幻冬舎ルネッサンス開催「第3回自分史コンテスト」大賞受賞作品!昭和20年代、栃木県山奥の自然豊かな場所に生まれた筆者は、慎ましくも穏やかな日々を送っていた。ところが小学6年生の頃、父の事業が立ち行かず一家は莫大な借金を背負うことに。さらに追い打ちをかけるように父は帰らぬ人となってしまった。道は決して平坦ではなかったけれど、この人生に無駄な経験などひとつもなかった。筆者の半生を振り返った本作では、当時の貴重な思い出と記録が色鮮やかに綴られる。※本記事は、伊藤フサ子氏の書籍『貧しさは人生の花』(幻冬舎ルネッサンス)より、一部抜粋・編集したものです。
第3章 貧困に耐えた中学時代
父を送る
兄の言う通り父は、家が一番貧しい最中に息を引き取ったのです。そんな父を思うと、とてもふびんでした。
しかし兄は、充分に親孝行をしていたと思いました。父にとって兄は、誇りであり自慢の息子でした。記憶があいまいになっていましたが、初対面の人に会うと必ず兄の話をして、とても嬉しそうにしていたのです。
父は五十六歳でした。
父の戒名を今でも覚えています。父の名前の「勝」の一字と、生前の仕事にちなんだように鉱山の「鉱」と言う文字が入っていました。その位牌を見た時、父の人生がその中にそっくり凝縮されたような、不思議な気持ちがしました。
広告の後にも続きます
お葬式は、ご近所の方々が全部段取りをして手際良く進めて下さり、飛脚の話も聞こえてきました。連絡を受けた叔父さんや従兄の方々が遠い所から来て下さいました。

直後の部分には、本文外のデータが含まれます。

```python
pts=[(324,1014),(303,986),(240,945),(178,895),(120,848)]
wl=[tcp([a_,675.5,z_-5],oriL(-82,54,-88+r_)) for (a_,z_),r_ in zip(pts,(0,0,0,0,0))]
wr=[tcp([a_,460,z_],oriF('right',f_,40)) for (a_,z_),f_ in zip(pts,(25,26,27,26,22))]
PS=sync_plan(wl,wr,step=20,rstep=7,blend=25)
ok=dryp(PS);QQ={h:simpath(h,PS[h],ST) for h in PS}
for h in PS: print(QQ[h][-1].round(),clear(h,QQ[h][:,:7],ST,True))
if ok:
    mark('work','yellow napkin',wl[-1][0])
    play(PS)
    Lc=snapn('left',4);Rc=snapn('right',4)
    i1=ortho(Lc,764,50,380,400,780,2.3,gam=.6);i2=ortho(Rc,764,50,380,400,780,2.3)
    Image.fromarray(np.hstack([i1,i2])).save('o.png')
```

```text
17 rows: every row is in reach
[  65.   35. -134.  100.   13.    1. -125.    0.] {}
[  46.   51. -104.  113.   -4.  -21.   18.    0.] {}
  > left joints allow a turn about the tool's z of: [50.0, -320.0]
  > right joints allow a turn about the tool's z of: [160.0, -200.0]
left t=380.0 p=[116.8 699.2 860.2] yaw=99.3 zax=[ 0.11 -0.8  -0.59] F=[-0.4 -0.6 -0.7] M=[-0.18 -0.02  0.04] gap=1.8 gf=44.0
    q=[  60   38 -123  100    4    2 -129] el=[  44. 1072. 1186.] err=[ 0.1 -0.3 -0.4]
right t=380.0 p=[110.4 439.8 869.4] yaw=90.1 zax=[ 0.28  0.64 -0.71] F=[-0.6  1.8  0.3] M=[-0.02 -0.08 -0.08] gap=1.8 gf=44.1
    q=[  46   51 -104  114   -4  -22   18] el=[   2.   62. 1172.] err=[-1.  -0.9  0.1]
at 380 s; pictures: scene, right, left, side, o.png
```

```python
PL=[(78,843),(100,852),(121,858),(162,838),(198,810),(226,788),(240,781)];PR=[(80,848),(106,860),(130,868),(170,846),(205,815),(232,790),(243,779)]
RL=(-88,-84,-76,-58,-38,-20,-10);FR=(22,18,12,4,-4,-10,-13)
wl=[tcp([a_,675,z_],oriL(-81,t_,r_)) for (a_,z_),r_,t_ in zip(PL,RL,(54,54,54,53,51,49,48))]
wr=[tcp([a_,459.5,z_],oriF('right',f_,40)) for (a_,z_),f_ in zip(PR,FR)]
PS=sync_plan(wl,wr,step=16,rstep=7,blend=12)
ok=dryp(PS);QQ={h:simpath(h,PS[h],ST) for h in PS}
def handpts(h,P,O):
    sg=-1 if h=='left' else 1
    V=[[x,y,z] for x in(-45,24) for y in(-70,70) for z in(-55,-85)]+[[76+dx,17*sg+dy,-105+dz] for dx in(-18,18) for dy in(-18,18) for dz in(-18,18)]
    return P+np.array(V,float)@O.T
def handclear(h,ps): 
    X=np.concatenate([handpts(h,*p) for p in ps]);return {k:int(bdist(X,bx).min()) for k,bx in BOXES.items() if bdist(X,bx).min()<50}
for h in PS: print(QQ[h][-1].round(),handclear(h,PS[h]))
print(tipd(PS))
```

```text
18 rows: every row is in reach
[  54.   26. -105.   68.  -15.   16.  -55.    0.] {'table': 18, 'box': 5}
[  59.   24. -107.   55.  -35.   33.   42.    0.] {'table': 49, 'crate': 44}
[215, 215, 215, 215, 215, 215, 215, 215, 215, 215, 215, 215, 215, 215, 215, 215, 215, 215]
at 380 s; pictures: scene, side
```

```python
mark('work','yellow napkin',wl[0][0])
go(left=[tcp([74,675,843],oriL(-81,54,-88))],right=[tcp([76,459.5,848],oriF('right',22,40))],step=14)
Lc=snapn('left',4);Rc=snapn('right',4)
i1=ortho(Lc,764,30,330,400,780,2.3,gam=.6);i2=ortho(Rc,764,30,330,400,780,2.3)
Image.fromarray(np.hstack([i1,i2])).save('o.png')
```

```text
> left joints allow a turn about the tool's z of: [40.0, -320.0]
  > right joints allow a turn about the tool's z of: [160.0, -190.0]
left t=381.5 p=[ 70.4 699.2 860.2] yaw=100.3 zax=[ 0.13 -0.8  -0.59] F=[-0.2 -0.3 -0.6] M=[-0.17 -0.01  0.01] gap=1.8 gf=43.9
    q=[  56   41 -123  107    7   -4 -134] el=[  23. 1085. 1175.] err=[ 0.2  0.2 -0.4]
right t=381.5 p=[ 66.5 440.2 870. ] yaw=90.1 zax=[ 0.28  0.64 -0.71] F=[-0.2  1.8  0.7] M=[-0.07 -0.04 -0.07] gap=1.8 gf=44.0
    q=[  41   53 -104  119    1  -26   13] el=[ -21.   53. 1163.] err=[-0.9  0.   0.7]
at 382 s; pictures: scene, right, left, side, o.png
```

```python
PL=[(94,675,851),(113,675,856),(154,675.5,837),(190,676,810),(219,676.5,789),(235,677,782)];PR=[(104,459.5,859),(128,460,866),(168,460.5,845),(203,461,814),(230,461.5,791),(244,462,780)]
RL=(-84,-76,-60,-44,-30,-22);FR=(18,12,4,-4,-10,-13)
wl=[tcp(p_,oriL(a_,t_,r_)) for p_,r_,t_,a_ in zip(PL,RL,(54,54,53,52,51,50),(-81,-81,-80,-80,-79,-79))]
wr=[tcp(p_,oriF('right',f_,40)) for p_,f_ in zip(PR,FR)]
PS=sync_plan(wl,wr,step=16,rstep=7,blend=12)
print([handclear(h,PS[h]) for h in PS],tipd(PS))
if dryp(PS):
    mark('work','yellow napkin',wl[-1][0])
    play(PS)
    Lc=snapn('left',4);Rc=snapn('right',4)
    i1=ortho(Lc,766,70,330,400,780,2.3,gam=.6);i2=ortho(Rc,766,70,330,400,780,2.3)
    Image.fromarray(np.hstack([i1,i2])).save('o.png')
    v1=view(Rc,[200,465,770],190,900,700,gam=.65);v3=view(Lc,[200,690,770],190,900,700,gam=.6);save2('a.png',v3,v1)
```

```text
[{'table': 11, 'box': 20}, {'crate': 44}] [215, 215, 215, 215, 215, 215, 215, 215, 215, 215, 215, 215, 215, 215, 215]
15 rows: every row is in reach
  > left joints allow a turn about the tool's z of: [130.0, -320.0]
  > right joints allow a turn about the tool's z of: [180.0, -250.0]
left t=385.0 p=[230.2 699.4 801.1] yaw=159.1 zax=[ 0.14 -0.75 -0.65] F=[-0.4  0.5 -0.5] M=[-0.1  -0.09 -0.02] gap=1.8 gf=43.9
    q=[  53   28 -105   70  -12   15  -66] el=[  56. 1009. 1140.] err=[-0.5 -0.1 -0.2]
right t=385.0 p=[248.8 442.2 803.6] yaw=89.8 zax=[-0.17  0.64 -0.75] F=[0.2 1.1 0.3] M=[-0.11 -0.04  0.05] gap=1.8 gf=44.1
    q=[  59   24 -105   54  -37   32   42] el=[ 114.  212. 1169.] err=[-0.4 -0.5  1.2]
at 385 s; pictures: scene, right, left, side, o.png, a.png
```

お通夜の晩に大人の人達は皆でお念仏を唱え、お坊さんはお経をあげて下さいました。次兄はお経を聞きながら、
「俺は何だか涙が出ない」
「何故だろう」と呟いていました。
私がつらい時に涙が出なかったように、貧しさは涙さえも奪ってしまうのでしょうか。兄はとてもつらそうでした。私はお念仏やお経を聞くと、自然に涙が溢れてきました。
その夜遅く担任の先生と大勢の友達が来て下さいました。私は皆の顔を見た途端、急に胸の奥から突き上げてくる物を、抑え切れませんでした。我慢しきれずにしばらく泣き続けてしまったのです。何故あんなに大きな声で泣いたのか、自分でも分からないのです。